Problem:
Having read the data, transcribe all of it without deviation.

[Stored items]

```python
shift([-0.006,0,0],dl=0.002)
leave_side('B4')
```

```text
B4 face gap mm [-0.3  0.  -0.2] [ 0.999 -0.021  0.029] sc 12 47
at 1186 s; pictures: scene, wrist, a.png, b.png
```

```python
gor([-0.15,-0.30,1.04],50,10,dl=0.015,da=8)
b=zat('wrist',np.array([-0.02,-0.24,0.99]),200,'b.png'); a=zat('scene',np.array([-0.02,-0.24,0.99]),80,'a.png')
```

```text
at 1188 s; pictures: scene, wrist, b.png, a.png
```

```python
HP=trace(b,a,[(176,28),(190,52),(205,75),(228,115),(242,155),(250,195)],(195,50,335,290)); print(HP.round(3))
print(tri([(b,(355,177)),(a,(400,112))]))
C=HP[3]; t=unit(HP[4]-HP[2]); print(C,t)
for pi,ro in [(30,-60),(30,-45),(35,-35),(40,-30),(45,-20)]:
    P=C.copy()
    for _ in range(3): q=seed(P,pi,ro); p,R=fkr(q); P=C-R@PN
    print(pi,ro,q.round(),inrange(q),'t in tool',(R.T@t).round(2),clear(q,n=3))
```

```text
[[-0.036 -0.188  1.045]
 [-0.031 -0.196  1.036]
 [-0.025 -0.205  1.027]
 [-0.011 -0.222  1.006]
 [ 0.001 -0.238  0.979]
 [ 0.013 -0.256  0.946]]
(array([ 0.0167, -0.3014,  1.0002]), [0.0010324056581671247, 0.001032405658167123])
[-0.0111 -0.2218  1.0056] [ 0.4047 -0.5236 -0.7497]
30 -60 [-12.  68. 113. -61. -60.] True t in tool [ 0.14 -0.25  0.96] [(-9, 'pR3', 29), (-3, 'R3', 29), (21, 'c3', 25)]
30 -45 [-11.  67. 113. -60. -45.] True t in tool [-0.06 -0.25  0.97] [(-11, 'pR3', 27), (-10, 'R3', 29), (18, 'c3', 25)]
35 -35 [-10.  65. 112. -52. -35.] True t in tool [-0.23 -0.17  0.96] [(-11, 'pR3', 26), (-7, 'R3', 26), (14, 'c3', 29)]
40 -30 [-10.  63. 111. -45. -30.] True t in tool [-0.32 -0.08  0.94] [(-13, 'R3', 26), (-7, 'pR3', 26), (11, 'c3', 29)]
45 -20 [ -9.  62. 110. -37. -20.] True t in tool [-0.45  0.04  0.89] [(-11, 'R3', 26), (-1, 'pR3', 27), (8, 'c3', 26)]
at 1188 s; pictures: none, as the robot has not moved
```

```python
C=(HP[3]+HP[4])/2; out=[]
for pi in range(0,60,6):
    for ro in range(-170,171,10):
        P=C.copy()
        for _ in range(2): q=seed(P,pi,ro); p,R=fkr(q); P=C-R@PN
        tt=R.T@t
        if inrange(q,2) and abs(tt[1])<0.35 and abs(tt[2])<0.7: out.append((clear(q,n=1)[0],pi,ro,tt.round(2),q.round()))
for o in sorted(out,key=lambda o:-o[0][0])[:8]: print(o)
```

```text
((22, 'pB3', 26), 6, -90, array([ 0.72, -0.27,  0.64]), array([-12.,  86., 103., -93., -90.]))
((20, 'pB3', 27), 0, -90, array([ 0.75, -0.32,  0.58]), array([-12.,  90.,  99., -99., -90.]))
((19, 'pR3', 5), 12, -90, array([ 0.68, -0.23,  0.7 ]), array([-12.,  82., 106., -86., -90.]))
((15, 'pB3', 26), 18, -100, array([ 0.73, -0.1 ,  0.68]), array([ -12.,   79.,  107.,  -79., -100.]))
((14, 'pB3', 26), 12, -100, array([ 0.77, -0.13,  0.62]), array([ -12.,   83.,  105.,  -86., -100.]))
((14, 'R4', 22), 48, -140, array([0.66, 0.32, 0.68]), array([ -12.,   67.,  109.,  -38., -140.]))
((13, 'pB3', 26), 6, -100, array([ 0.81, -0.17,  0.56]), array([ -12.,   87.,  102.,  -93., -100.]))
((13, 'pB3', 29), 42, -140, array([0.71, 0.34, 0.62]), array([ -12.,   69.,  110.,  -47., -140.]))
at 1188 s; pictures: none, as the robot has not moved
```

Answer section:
```python
shift([-0.006,0,0],dl=0.002)
leave_side('B4')
```

```text
B4 face gap mm [-0.3  0.  -0.2] [ 0.999 -0.021  0.029] sc 12 47
at 1186 s; pictures: scene, wrist, a.png, b.png
```

```python
gor([-0.15,-0.30,1.04],50,10,dl=0.015,da=8)
b=zat('wrist',np.array([-0.02,-0.24,0.99]),200,'b.png'); a=zat('scene',np.array([-0.02,-0.24,0.99]),80,'a.png')
```

```text
at 1188 s; pictures: scene, wrist, b.png, a.png
```

```python
HP=trace(b,a,[(176,28),(190,52),(205,75),(228,115),(242,155),(250,195)],(195,50,335,290)); print(HP.round(3))
print(tri([(b,(355,177)),(a,(400,112))]))
C=HP[3]; t=unit(HP[4]-HP[2]); print(C,t)
for pi,ro in [(30,-60),(30,-45),(35,-35),(40,-30),(45,-20)]:
    P=C.copy()
    for _ in range(3): q=seed(P,pi,ro); p,R=fkr(q); P=C-R@PN
    print(pi,ro,q.round(),inrange(q),'t in tool',(R.T@t).round(2),clear(q,n=3))
```

```text
[[-0.036 -0.188  1.045]
 [-0.031 -0.196  1.036]
 [-0.025 -0.205  1.027]
 [-0.011 -0.222  1.006]
 [ 0.001 -0.238  0.979]
 [ 0.013 -0.256  0.946]]
(array([ 0.0167, -0.3014,  1.0002]), [0.0010324056581671247, 0.001032405658167123])
[-0.0111 -0.2218  1.0056] [ 0.4047 -0.5236 -0.7497]
30 -60 [-12.  68. 113. -61. -60.] True t in tool [ 0.14 -0.25  0.96] [(-9, 'pR3', 29), (-3, 'R3', 29), (21, 'c3', 25)]
30 -45 [-11.  67. 113. -60. -45.] True t in tool [-0.06 -0.25  0.97] [(-11, 'pR3', 27), (-10, 'R3', 29), (18, 'c3', 25)]
35 -35 [-10.  65. 112. -52. -35.] True t in tool [-0.23 -0.17  0.96] [(-11, 'pR3', 26), (-7, 'R3', 26), (14, 'c3', 29)]
40 -30 [-10.  63. 111. -45. -30.] True t in tool [-0.32 -0.08  0.94] [(-13, 'R3', 26), (-7, 'pR3', 26), (11, 'c3', 29)]
45 -20 [ -9.  62. 110. -37. -20.] True t in tool [-0.45  0.04  0.89] [(-11, 'R3', 26), (-1, 'pR3', 27), (8, 'c3', 26)]
at 1188 s; pictures: none, as the robot has not moved
```

```python
C=(HP[3]+HP[4])/2; out=[]
for pi in range(0,60,6):
    for ro in range(-170,171,10):
        P=C.copy()
        for _ in range(2): q=seed(P,pi,ro); p,R=fkr(q); P=C-R@PN
        tt=R.T@t
        if inrange(q,2) and abs(tt[1])<0.35 and abs(tt[2])<0.7: out.append((clear(q,n=1)[0],pi,ro,tt.round(2),q.round()))
for o in sorted(out,key=lambda o:-o[0][0])[:8]: print(o)
```

```text
((22, 'pB3', 26), 6, -90, array([ 0.72, -0.27,  0.64]), array([-12.,  86., 103., -93., -90.]))
((20, 'pB3', 27), 0, -90, array([ 0.75, -0.32,  0.58]), array([-12.,  90.,  99., -99., -90.]))
((19, 'pR3', 5), 12, -90, array([ 0.68, -0.23,  0.7 ]), array([-12.,  82., 106., -86., -90.]))
((15, 'pB3', 26), 18, -100, array([ 0.73, -0.1 ,  0.68]), array([ -12.,   79.,  107.,  -79., -100.]))
((14, 'pB3', 26), 12, -100, array([ 0.77, -0.13,  0.62]), array([ -12.,   83.,  105.,  -86., -100.]))
((14, 'R4', 22), 48, -140, array([0.66, 0.32, 0.68]), array([ -12.,   67.,  109.,  -38., -140.]))
((13, 'pB3', 26), 6, -100, array([ 0.81, -0.17,  0.56]), array([ -12.,   87.,  102.,  -93., -100.]))
((13, 'pB3', 29), 42, -140, array([0.71, 0.34, 0.62]), array([ -12.,   69.,  110.,  -47., -140.]))
at 1188 s; pictures: none, as the robot has not moved
```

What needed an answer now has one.